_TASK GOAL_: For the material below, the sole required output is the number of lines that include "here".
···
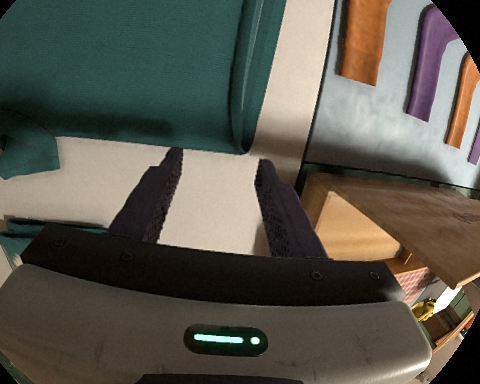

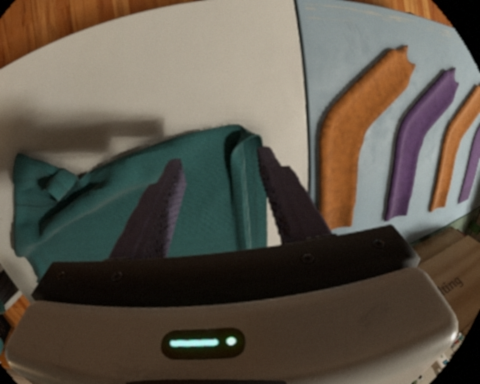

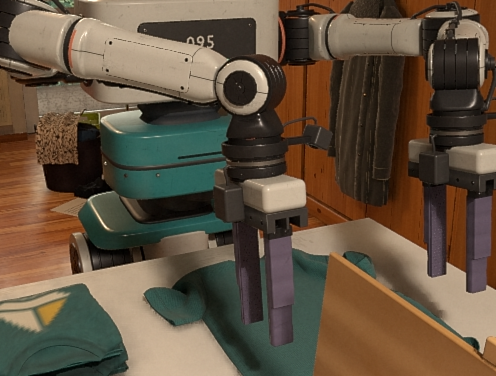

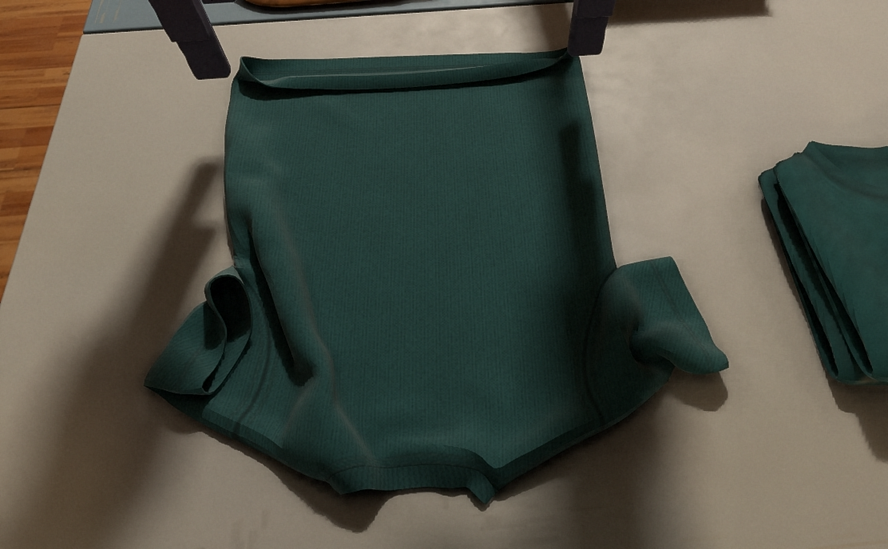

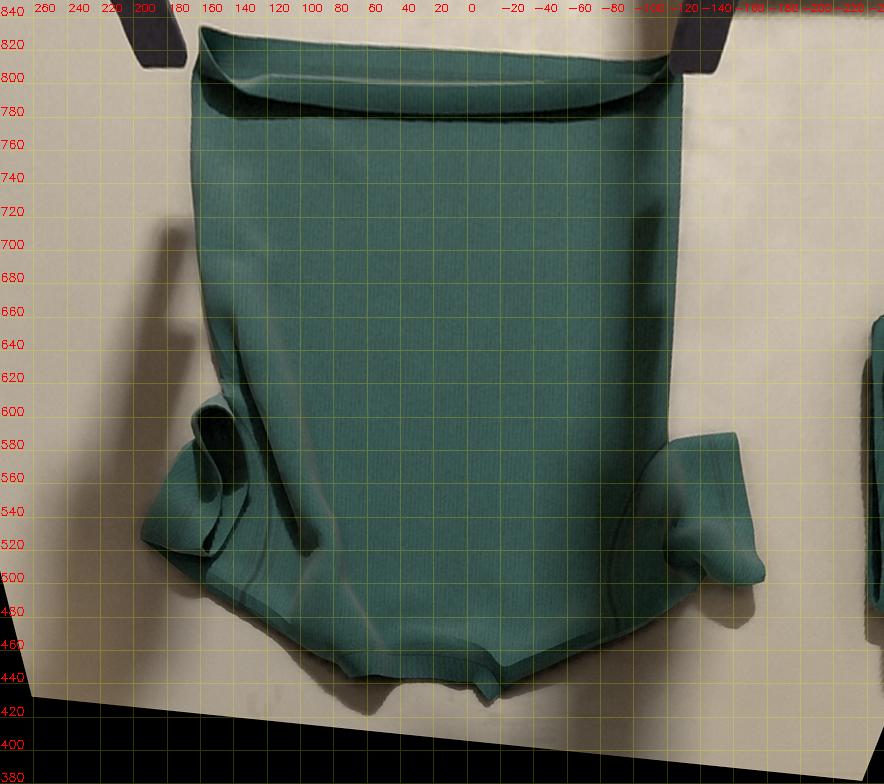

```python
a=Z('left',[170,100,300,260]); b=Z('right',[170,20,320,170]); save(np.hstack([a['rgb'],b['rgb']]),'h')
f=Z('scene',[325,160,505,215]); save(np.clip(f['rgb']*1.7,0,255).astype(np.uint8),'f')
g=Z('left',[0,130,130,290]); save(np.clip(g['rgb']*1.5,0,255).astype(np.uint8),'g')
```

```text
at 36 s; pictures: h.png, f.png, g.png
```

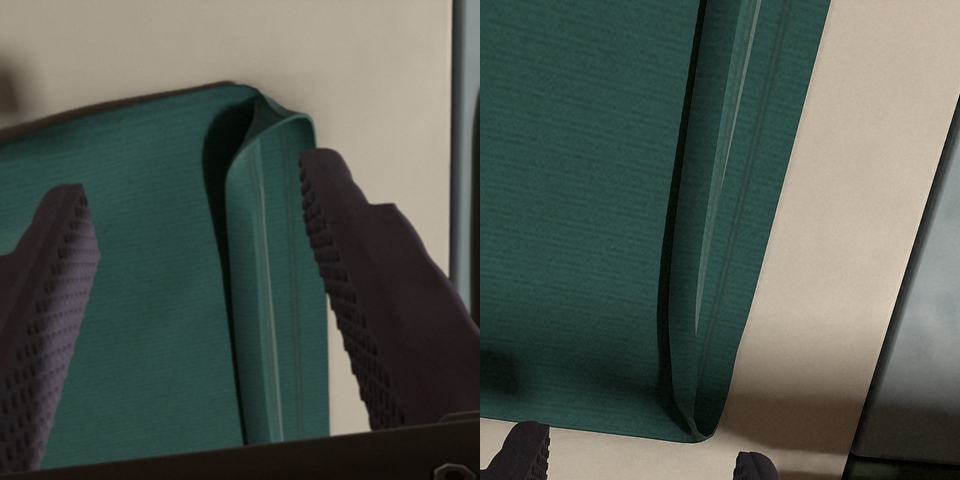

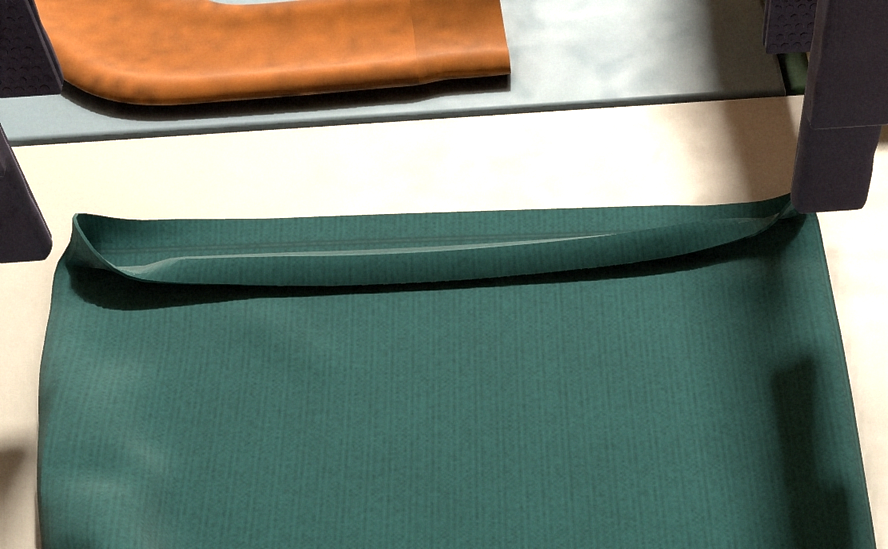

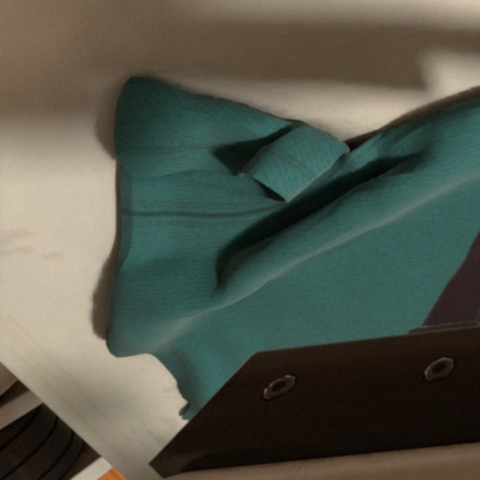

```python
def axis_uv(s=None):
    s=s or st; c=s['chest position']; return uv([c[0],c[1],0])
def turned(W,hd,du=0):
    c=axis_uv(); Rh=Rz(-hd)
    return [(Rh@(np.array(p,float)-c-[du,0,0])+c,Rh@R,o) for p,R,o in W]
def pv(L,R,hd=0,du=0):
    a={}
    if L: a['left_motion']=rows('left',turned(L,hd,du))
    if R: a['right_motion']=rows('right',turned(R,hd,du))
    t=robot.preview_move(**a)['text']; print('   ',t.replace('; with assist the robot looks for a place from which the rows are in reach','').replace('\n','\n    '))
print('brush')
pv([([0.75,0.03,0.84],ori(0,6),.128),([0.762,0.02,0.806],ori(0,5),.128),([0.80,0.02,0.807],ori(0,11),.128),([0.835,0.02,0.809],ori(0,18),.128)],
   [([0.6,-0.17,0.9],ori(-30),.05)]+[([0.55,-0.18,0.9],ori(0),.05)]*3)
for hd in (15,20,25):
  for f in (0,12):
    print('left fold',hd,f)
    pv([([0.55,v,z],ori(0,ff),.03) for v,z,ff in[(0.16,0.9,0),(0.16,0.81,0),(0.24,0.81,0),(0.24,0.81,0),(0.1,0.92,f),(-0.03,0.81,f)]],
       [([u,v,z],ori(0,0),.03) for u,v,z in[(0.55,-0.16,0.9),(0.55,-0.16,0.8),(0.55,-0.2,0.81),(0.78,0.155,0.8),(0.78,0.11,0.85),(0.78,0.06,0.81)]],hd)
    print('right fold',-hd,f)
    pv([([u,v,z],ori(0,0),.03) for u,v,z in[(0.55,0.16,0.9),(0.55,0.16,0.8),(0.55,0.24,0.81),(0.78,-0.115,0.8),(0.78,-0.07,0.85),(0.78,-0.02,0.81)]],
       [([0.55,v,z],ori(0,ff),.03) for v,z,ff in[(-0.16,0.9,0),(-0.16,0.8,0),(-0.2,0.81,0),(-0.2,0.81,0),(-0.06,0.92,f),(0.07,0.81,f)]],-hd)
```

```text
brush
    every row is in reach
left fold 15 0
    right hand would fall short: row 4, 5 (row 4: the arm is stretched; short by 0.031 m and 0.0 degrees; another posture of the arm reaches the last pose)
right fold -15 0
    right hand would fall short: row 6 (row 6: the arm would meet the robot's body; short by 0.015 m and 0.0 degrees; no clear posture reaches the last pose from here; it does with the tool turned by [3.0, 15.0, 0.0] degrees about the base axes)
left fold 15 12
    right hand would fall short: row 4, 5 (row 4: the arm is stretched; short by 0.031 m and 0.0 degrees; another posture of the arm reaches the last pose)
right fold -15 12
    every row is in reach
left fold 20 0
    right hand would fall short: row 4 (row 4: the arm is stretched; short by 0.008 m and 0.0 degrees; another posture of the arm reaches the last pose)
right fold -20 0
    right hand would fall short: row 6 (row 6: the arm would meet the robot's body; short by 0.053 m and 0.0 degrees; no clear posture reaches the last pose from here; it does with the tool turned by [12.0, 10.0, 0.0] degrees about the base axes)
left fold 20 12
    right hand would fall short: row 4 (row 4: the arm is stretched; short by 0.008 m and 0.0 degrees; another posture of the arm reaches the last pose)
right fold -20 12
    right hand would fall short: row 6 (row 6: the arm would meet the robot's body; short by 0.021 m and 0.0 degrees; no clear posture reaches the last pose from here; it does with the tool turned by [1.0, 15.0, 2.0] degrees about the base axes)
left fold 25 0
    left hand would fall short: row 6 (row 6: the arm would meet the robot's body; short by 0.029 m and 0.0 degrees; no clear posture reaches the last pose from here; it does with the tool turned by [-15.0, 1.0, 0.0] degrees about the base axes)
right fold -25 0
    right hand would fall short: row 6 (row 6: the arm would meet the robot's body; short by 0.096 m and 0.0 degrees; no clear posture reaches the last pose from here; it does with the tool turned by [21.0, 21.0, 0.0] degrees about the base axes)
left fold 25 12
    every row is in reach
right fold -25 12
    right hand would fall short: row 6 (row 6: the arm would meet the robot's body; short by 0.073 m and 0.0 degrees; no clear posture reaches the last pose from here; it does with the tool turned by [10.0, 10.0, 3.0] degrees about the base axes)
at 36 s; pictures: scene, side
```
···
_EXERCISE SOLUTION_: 6